Résumé de l’article :

  • Ouvrir une société à Genève est possible sans être résident
  • Le choix de la structure juridique est une étape clé
  • Un représentant domicilié en Suisse est obligatoire
  • Les démarches administratives sont rapides mais encadrées
  • Une bonne préparation permet d’éviter les blocages

Choisir la forme juridique adaptée

Trois structures dominent pour un entrepreneur étranger qui s’implante à Genève : la société à responsabilité limitée (Sàrl), la société anonyme (SA), et plus rarement la raison individuelle — cette dernière étant généralement écartée pour un non-résident, car elle suppose une activité personnelle exercée depuis la Suisse.

La Sàrl est le choix majoritaire pour une implantation PME : capital minimum de CHF 20’000, intégralement libéré à la constitution, associés identifiés au registre public.
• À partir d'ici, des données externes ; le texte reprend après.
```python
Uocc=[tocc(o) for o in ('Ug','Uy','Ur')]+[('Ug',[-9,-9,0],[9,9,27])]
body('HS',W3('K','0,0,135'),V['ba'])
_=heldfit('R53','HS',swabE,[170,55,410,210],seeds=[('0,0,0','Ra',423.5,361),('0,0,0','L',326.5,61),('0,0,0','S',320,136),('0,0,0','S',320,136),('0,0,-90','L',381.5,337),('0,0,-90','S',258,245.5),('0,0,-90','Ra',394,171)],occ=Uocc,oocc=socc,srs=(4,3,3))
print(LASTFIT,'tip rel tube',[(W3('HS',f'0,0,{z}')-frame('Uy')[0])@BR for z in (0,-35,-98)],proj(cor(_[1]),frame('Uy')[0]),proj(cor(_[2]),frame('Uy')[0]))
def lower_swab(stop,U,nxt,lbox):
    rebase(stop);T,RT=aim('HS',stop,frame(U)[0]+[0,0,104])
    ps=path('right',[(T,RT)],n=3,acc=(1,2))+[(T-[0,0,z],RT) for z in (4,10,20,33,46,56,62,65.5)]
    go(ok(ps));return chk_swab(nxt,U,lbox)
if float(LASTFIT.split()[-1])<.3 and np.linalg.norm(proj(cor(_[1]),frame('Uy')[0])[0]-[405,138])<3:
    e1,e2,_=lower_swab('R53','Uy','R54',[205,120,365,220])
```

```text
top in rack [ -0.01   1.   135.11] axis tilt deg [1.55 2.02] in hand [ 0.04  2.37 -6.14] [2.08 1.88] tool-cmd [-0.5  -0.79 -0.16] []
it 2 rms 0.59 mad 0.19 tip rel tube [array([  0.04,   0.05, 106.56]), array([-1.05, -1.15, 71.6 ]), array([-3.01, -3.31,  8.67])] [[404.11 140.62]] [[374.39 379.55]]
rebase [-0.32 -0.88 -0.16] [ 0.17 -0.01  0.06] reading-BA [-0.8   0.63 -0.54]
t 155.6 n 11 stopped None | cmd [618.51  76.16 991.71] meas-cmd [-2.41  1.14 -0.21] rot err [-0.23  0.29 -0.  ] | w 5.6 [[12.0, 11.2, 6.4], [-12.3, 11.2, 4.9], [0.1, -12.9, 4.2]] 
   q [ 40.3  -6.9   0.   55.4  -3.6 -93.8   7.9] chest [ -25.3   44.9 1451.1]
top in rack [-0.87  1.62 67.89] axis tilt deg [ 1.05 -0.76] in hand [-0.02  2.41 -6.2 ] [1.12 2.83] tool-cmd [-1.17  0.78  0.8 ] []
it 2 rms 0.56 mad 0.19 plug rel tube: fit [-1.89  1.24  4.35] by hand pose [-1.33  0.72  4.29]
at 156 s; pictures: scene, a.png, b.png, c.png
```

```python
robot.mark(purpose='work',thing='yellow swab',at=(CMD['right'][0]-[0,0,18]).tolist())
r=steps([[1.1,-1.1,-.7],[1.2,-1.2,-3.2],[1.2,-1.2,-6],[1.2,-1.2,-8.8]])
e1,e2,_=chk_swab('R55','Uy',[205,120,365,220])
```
La SA devient pertinente pour des projets plus capitalistiques, avec un capital-actions de CHF 100’000 dont au moins CHF 50’000 effectivement libérés. Son atout : l’anonymat des actionnaires, qui ne figurent pas au registre du commerce.

Contrainte structurante pour un entrepreneur français : la loi suisse exige qu’au moins une personne domiciliée en Suisse puisse représenter la société avec signature individuelle. Cela suppose soit un associé résident suisse, soit un gérant externe (prestataire de domiciliation, administrateur fiduciaire) qui assume ce rôle.

Réunir le capital et ouvrir le compte de consignation

Avant toute signature notariale, le capital social doit être déposé sur un compte bloqué auprès d’une banque suisse. L’établissement émet une attestation de dépôt qui sera transmise au notaire puis à l’office cantonal du registre du commerce. Les grandes banques acceptent généralement ce type de compte sans que le fondateur ne soit résident, mais les délais et les exigences documentaires varient : pièce d’identité, justificatif d’origine des fonds, parfois entretien en visioconférence pour le profil KYC.

Comptez entre quelques jours et deux semaines pour cette seule étape. Les fonds restent bloqués jusqu’à l’inscription effective de la société, moment où ils basculent sur un compte courant opérationnel.

L’acte notarié et la rédaction des statuts

La constitution d’une Sàrl ou d’une SA exige un acte authentique devant notaire suisse. Traditionnellement, cela impliquait un déplacement physique à Genève pour la signature. Depuis quelques années, plusieurs acteurs ont digitalisé ce parcours : NewCo s’est imposée comme la plateforme suisse de référence pour la création d’entreprise en ligne, permettant aux fondateurs étrangers de signer à distance via une procédure de légalisation de signature reconnue, sans déplacement en étude.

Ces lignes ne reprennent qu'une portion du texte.